Remaining pure can also be practiced as an outward visage or manifestation–a conformity of behavior to codes and standards–which can also be misleading if pride and arrogance generate from the separateness. This one is subtle and takes great humility to recognize and overcome. I know, since I have been there and could easily return.

We are such a people of extremes. We rarely live in moderation. In truth, it all starts with me. No one else can live my life for me nor make my decisions. I long to have the blessed beauty of Christ to be made manifest in me.

I’m struck by how fickle people are. At one point in Acts 14, the people were practically worshiping Paul and Barnabas. Later that same day, the two missionaries were stoned and left for dead. It is amazing how opposition can create mass movement in a crowd–almost a frenzy.

Our hope has to be in the Lord. When we turn to Him and depend on His strength, our lives show forth His joy and good pleasure–which is seen by others. Sometimes we resist His pruning and become bitter complainers. Oh to let go of self and let God produce in us His blessed work.

After the winter comes spring.
After the rain comes a rainbow.
After sorrow comes joy.

April 2003
Journal 3

‡Copied from journal quotes written the year I was struggling with the effects of  job loss and divorce. I was seeking to know God in close relationship. I spent long hours in bible reading, supplication, and meditation while my children were at school.

True Christ-following is real, genuine and authentic Christian living and is a highly personal journey, no two Christ-followers are exactly alike. “An Organic Church is not a theater with a script, but a lifestyle, an authentic journey with the Lord Jesus and His disciples” attributed to Frank Viola at www.organicchurch.com.

Authentic Christianity

I have never claimed to be a very smart person. That, I am not. But what I am is a seeker of God and a follower of His way. My spiritual journey is an honest one, at least as much as is possible within me. God has changed my life. He healed me and has renewed me. I owe Him a debt of gratitude. He blesses me at His table of grace and fills me with His ever-deepening love. I have received His unmerited favor. I experience His unadulterated peace and holy presence. It is lovely to be God’s child, a safe and secure place to be.
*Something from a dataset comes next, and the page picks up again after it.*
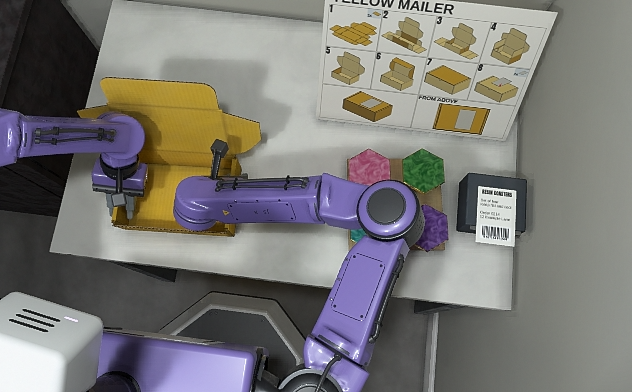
God is the needle. I am the thread. He leads. I follow. With a willingly heart and an open attitude is how I follow my Father God. I learn from Him wherever He sees fit to take me. Praises to God.
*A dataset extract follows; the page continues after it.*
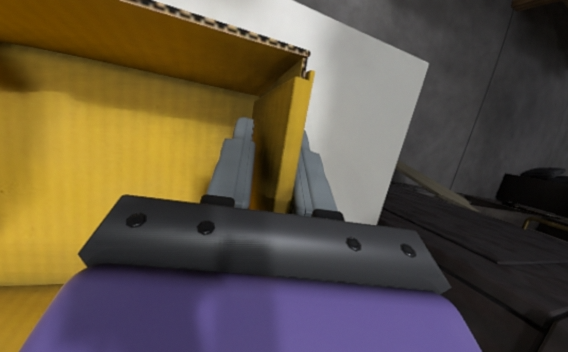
It is God Who makes our lives holy. He consecrates the offering and proffers blessings as He sees fit. It is our responsibility and good pleasure toward God and His anointed Head, in reverent obedience and in unveiled contriteness of heart, to adore and worship our divine Creator and Lover. In this, ‘Come unto Me,’ our turning to Him, we find ourselves willing and able to receive more of God with a greater awareness of His being through a soft and sweet joining within the intimacy of spiritual relationship.
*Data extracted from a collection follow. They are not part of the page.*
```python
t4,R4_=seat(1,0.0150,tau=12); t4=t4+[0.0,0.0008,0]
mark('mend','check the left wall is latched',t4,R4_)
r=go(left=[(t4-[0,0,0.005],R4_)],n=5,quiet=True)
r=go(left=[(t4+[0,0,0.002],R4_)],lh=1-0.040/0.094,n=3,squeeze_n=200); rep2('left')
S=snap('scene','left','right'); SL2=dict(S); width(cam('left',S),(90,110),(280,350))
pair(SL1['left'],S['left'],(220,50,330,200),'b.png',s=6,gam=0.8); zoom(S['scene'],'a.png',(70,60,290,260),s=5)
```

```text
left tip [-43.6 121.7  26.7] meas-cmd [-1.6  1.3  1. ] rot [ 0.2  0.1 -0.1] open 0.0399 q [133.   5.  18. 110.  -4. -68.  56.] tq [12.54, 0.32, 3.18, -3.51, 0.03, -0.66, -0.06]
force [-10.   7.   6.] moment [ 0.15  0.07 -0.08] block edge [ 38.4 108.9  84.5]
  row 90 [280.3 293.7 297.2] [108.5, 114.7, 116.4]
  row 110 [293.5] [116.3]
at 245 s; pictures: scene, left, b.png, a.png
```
We are accepted children in the welcoming and warm embrace of our loving, heavenly Father God. This happens on God’s terms, not ours, and is meant for our own good. He knows the depth of our neediness, and He desires to meet us at the crossroads where faith meets reality in a decided, yet glorious, supernatural way.

No religion or theological position can unmask or detail for us the tenderness of knowing God as the Lifter of our souls. It is a divine union of a Father with His child in the wonder of close, unencumbered and uncomplicated, family relationship. In Him is life eternal.

We, far too easily, get hung up on the wrong things. What God wants from us is our heart, first, then our trust, loyalty, and obedience. What tripped up the Pharisees in Jesus’ day, can trip us up in today’s contemporary Christianity. We can pride ourselves on our ‘good lives’ and ‘good deeds’ our ‘ministries’ and our ‘outreaches,’ our church programs and building ventures, but, do we say the Jesus Prayer? “Lord, have mercy on me, a sinner,” and is our life a reflection of the Man of Sorrows acquainted with grief, who said, ‘Neither do I condemn thee. Go, and sin no more’ to the one stained by her sin?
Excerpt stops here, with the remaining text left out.